The new report, "BPA in Kids' Canned Food," found BPA in the following canned food products (levels measured in parts per billion, or ppb, average of two samples):
• Campbell's Disney Princess Cool Shapes, Shaped Pasta with Chicken in Chicken Broth 114 ppb
• Campbell's Toy Story Fun Shapes, Shaped Pasta with Chicken in Chicken Broth 81 ppb
• Earth's Best Organic Elmo Noodlemania Soup, USDA Organic 38 ppb
• Annie's Homegrown Cheesy Ravioli, USDA Organic 31 ppb
• Chef Boyardee Whole Grain Pasta, Mini ABC's & 123's with Meatballs 20 ppb
• Campbell's Spaghettios with Meatballs 13 ppb
"In all of these products—but particularly in the Campbell's Disney Princess and Toy Story soups—a child-sized serving could result in BPA exposure at a level of concern," says Gretchen Lee Salter, policy manager at the Breast Cancer Fund. "Consider the number of servings of canned foods—soups, pastas, vegetables, fruits—that a child eats in a week, in a year, and then throughout her developing years, and you start to see the urgency of getting BPA out of food cans."
"This report shows the that we're all part of a big experiment to see what BPA will do to our kids and us," says William Goodson, M.D., a breast cancer surgeon and senior clinical research scientist at California Pacific Medical Center Research Institute, who just last week published a study showing that BPA causes non-cancerous cells to grow and survive like cancer cells. "We weren't given any choice about being in this experiment, and it's time for that to change."

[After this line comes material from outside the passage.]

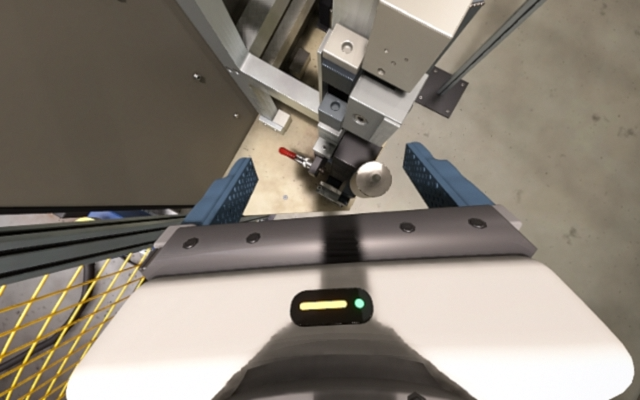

Research has also uncovered a relationship between household income and BPA exposure, showing that people with the highest BPA exposure are from the lowest income groups. This data may be attributed to the fact that canned foods are usually cheaper, last longer and are more readily available in low-income neighborhoods than fresh foods.
In response to these findings, the Breast Cancer Fund is launching a "Cans Not Cancer" campaign, urging manufacturers to replace BPA with safer alternatives. Sample consumer letters to Campbell's and other companies highlighted in this report can be found at www.breastcancerfund.org/cansnotcancer.
"Every day, children are being exposed to BPA through canned foods marketed to them using slick advertising and their favorite characters," said Salter. "The Breast Cancer Fund's Cans Not Cancer campaign is about our health, our children's health, and a safer future where breast cancer rates have dropped because we've reduced our exposure to toxic chemicals."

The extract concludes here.